Le secrétaire général de l’OTAN, Jens Stoltenberg, a reconnu cette lacune lors d’une conférence de presse à Bruxelles. « Nous comprenons le besoin urgent de l’Ukraine en capacités de défense aérienne supplémentaires, » a-t-il déclaré, ajoutant que plusieurs alliés explorent des options pour fournir davantage de systèmes dans les mois à venir.
Pendant ce temps, le Kremlin a réagi de manière prévisible aux commentaires de Zelensky sur le changement de régime.
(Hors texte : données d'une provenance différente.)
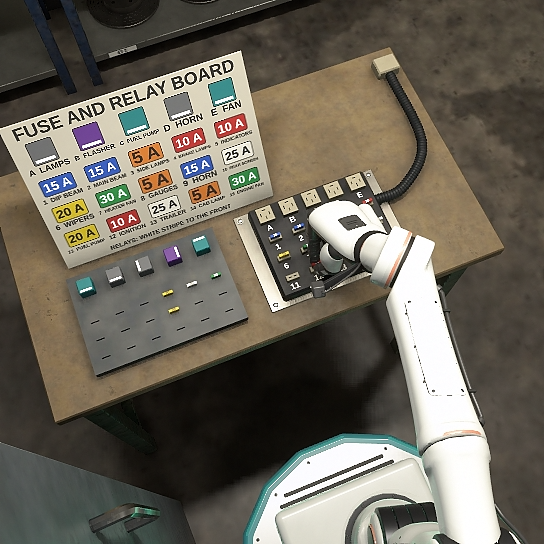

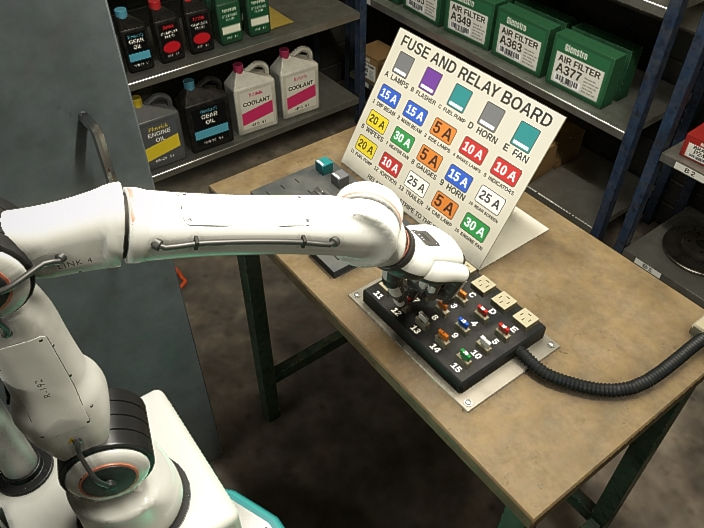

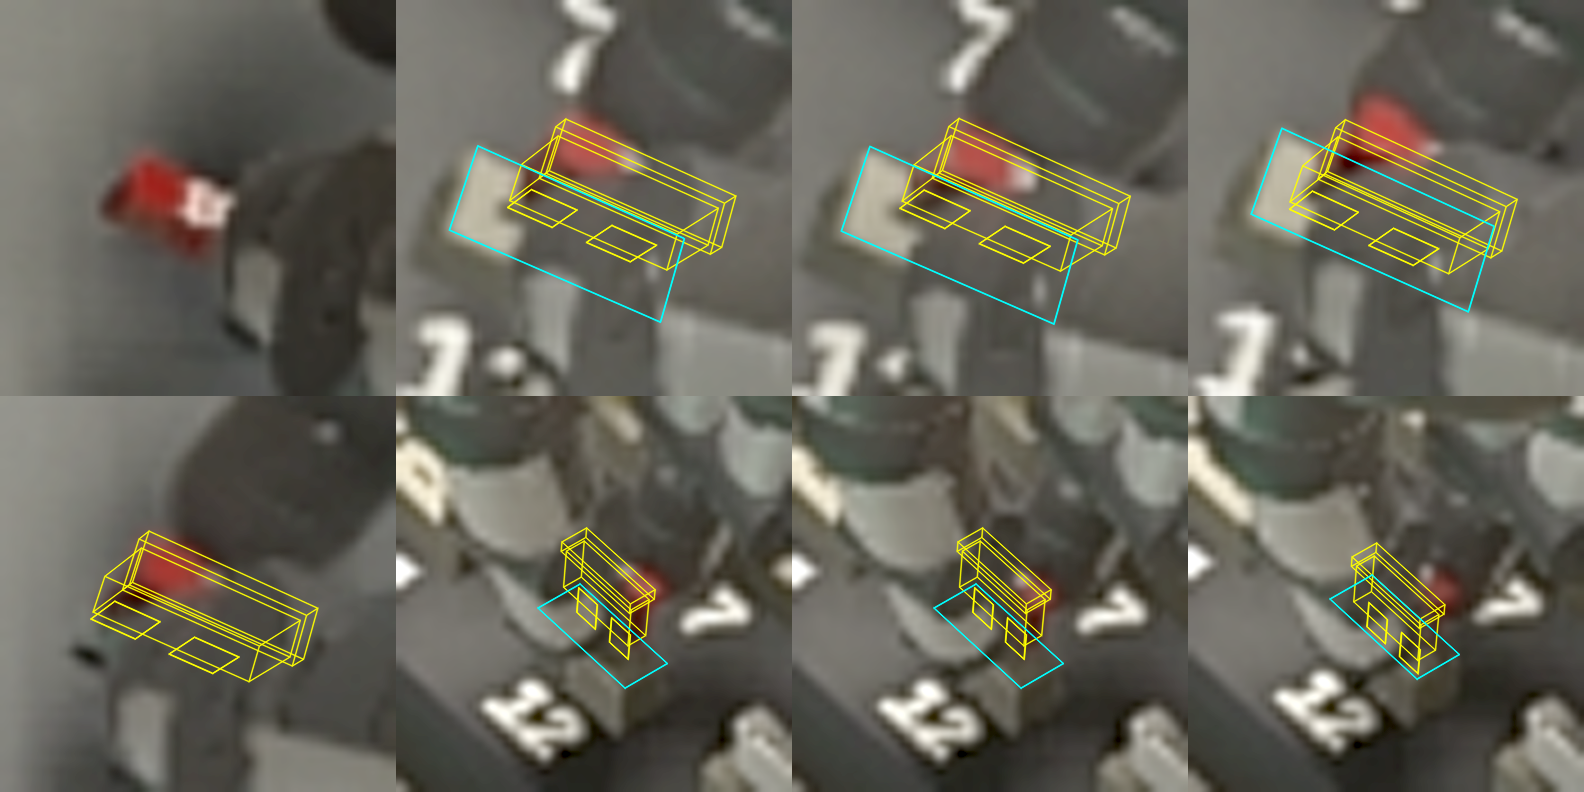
Le porte-parole Dmitri Peskov a qualifié ces déclarations de « preuve supplémentaire que le régime de Kyiv n’a aucun intérêt pour la paix. » Les médias d’État russes ont amplifié ce message, présentant les paroles de Zelensky comme la preuve que l’Ukraine et l’Occident cherchent la destruction de la Russie elle-même.
Pour les Russes ordinaires, fortement influencés par les médias d’État, un tel cadrage renforce le récit du Kremlin selon lequel la Russie fait face à une menace existentielle. « Poutine a réussi à convaincre de nombreux Russes que cette guerre est défensive, » a noté Andrei Kolesnikov de la Fondation Carnegie. « Les déclarations sur le changement de régime, aussi justifiées soient-elles, alimentent directement cette propagande. »
Le bilan humanitaire continue de s’alourdir alors que la guerre approche de son 28e mois. La Mission de surveillance des droits de l’homme des Nations Unies en Ukraine a vérifié plus de 10 000 décès civils, tout en reconnaissant que le chiffre réel est probablement beaucoup plus élevé.
Sur le front diplomatique, le sommet de paix suisse prévu pour les 15 et 16 juin se déroulera sans participation russe. Plus de 80 pays ont été invités, bien que la Chine – dont l’Ukraine a cherché la participation pour légitimer tout processus de paix – n’ait pas encore confirmé sa présence.
Alors que l’Ukraine continue de faire pression pour obtenir des armes avancées et l’autorisation de frapper plus profondément en territoire russe, la rhétorique de Zelensky sur le changement de régime ajoute une dimension compliquée supplémentaire aux calculs de soutien occidentaux. L’administration Biden reste méfiante à l’égard des actions qui pourraient déclencher une confrontation directe OTAN-Russie, tandis que les alliés européens s’inquiètent de plus en plus de l’impact économique à long terme de la guerre.
Pour l’instant, Zelensky et Poutine semblent fermement attachés à leurs positions respectives. Le dirigeant ukrainien insiste sur le fait que seul un retrait complet des Russes de tous les territoires occupés, y compris la Crimée, peut mettre fin au conflit. Poutine exige la neutralité de l’Ukraine et la reconnaissance des revendications territoriales de la Russie.
Avec des négociations au point mort et les deux parties qui se préparent à poursuivre les combats, l’appel de Zelensky au changement de régime reflète un désespoir croissant à Kyiv – et la reconnaissance que tant que Poutine reste au pouvoir, l’existence même de l’Ukraine en tant que nation souveraine demeure en péril.